Arvo Pärt's music is, in the composer's own words, like a "white light which contains all colors. Only a prism can divide the colors and make them appear; this prism could be the spirit of the listener."
In the latter decades of the twentieth century, the language of classical music was transformed, with atonality pushed to the limits of its expression, sometimes approaching cacophony. It was in this context that the resonant voice of Estonian composer Arvo Pärt emerged, full of serenity and intensity, inaugurating a new style: tintinnabuli (from the Latin for "bell"), inspired by minimalism, medieval music, Gregorian chant, and polyphony. Tintinnabuli is "an area I sometimes wander into when I am searching for answers – in my life, my music, my work," the composer explains.

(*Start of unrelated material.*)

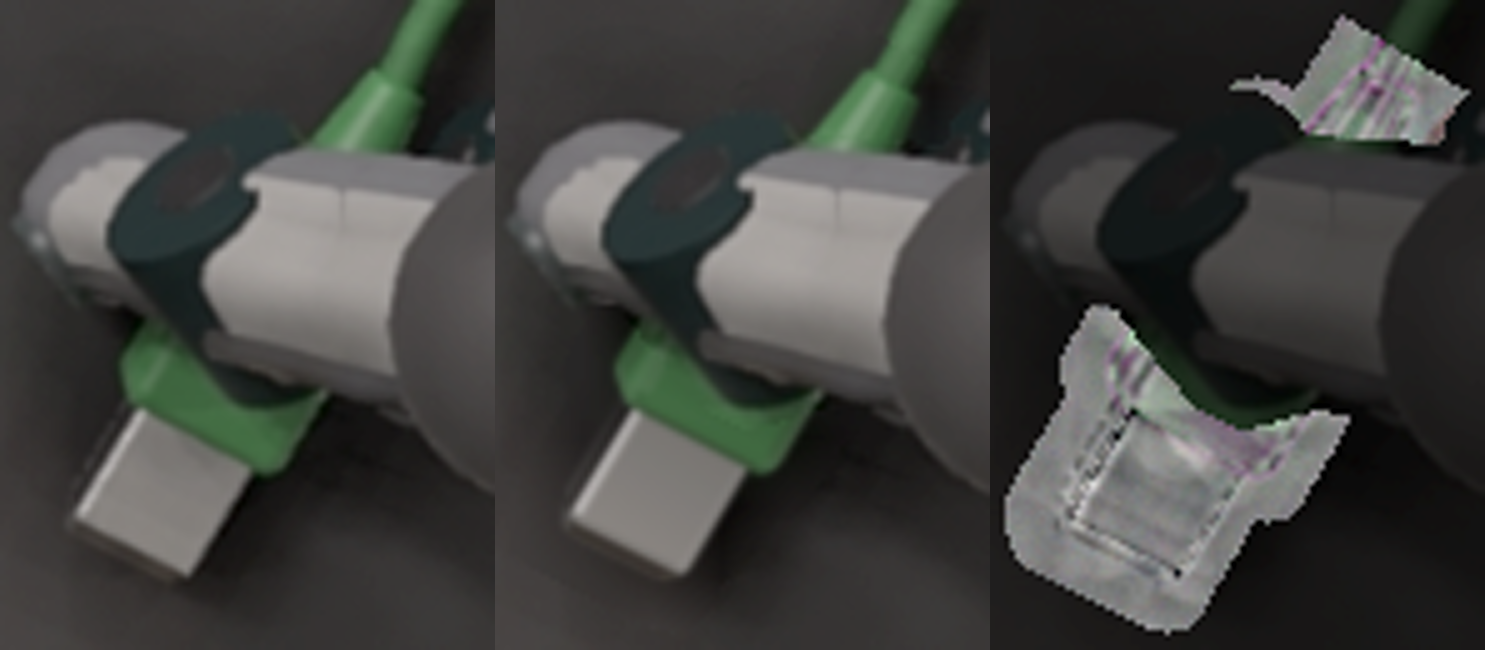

In this 2017 concert at Paris's stunning Fondation Louis Vuitton with virtuoso violinist Gidon Kremer and his orchestra, Kremerata Baltica, the profound mysticism of works like Tabula Rasa provides a fitting tribute to the Estonian master. Soloist and ensemble offer up moments of sheer meditative beauty, including the delicate and cinematic Fratres (a piece premiered by Gidon Kremer himself 40 years earlier, in 1977), all performed in the presence of Pärt himself. Kremer also interprets a sublime arrangement of Schubert's C Major Fantasy, a monumental work of great clarity and a perfect counterpart to Pärt's luminous music.
Preludes to a Lost Time
Robert Wilson (stage director), Tõnu Kaljuste (...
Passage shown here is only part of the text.